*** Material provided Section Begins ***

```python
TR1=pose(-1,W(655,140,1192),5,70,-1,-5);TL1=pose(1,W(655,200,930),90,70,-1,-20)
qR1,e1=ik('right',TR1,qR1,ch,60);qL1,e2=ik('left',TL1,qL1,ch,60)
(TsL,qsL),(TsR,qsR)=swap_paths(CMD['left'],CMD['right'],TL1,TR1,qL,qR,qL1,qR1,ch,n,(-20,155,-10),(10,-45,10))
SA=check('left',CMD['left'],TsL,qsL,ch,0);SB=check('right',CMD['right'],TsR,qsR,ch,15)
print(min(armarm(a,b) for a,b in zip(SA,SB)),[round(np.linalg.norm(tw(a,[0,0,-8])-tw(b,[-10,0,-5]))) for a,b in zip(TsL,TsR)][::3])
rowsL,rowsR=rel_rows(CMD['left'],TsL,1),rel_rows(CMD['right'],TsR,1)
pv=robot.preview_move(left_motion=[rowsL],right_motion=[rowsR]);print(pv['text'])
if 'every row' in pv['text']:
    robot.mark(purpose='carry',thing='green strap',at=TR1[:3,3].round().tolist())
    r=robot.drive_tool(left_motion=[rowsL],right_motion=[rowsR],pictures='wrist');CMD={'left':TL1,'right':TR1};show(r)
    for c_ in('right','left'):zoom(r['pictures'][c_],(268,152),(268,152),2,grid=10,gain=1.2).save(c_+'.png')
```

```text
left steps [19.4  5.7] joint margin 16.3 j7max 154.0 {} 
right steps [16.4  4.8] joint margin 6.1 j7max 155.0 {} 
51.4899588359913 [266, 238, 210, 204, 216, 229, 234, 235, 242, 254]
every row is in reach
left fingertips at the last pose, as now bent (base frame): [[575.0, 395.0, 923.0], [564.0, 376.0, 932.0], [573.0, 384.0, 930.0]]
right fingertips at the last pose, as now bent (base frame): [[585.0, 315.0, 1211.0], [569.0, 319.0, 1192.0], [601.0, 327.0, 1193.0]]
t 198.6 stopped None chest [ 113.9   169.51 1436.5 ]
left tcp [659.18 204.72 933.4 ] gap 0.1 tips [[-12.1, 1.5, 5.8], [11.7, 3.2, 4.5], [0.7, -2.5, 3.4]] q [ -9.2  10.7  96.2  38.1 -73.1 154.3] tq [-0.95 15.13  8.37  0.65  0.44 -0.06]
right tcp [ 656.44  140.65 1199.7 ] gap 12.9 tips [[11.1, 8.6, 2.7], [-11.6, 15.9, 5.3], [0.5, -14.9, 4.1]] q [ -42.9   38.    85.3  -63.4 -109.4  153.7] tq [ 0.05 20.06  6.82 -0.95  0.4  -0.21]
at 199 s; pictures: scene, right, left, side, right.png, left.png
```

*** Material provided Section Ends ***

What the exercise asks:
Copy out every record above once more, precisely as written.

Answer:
```python
TR1=pose(-1,W(655,140,1192),5,70,-1,-5);TL1=pose(1,W(655,200,930),90,70,-1,-20)
qR1,e1=ik('right',TR1,qR1,ch,60);qL1,e2=ik('left',TL1,qL1,ch,60)
(TsL,qsL),(TsR,qsR)=swap_paths(CMD['left'],CMD['right'],TL1,TR1,qL,qR,qL1,qR1,ch,n,(-20,155,-10),(10,-45,10))
SA=check('left',CMD['left'],TsL,qsL,ch,0);SB=check('right',CMD['right'],TsR,qsR,ch,15)
print(min(armarm(a,b) for a,b in zip(SA,SB)),[round(np.linalg.norm(tw(a,[0,0,-8])-tw(b,[-10,0,-5]))) for a,b in zip(TsL,TsR)][::3])
rowsL,rowsR=rel_rows(CMD['left'],TsL,1),rel_rows(CMD['right'],TsR,1)
pv=robot.preview_move(left_motion=[rowsL],right_motion=[rowsR]);print(pv['text'])
if 'every row' in pv['text']:
    robot.mark(purpose='carry',thing='green strap',at=TR1[:3,3].round().tolist())
    r=robot.drive_tool(left_motion=[rowsL],right_motion=[rowsR],pictures='wrist');CMD={'left':TL1,'right':TR1};show(r)
    for c_ in('right','left'):zoom(r['pictures'][c_],(268,152),(268,152),2,grid=10,gain=1.2).save(c_+'.png')
```

```text
left steps [19.4  5.7] joint margin 16.3 j7max 154.0 {} 
right steps [16.4  4.8] joint margin 6.1 j7max 155.0 {} 
51.4899588359913 [266, 238, 210, 204, 216, 229, 234, 235, 242, 254]
every row is in reach
left fingertips at the last pose, as now bent (base frame): [[575.0, 395.0, 923.0], [564.0, 376.0, 932.0], [573.0, 384.0, 930.0]]
right fingertips at the last pose, as now bent (base frame): [[585.0, 315.0, 1211.0], [569.0, 319.0, 1192.0], [601.0, 327.0, 1193.0]]
t 198.6 stopped None chest [ 113.9   169.51 1436.5 ]
left tcp [659.18 204.72 933.4 ] gap 0.1 tips [[-12.1, 1.5, 5.8], [11.7, 3.2, 4.5], [0.7, -2.5, 3.4]] q [ -9.2  10.7  96.2  38.1 -73.1 154.3] tq [-0.95 15.13  8.37  0.65  0.44 -0.06]
right tcp [ 656.44  140.65 1199.7 ] gap 12.9 tips [[11.1, 8.6, 2.7], [-11.6, 15.9, 5.3], [0.5, -14.9, 4.1]] q [ -42.9   38.    85.3  -63.4 -109.4  153.7] tq [ 0.05 20.06  6.82 -0.95  0.4  -0.21]
at 199 s; pictures: scene, right, left, side, right.png, left.png
```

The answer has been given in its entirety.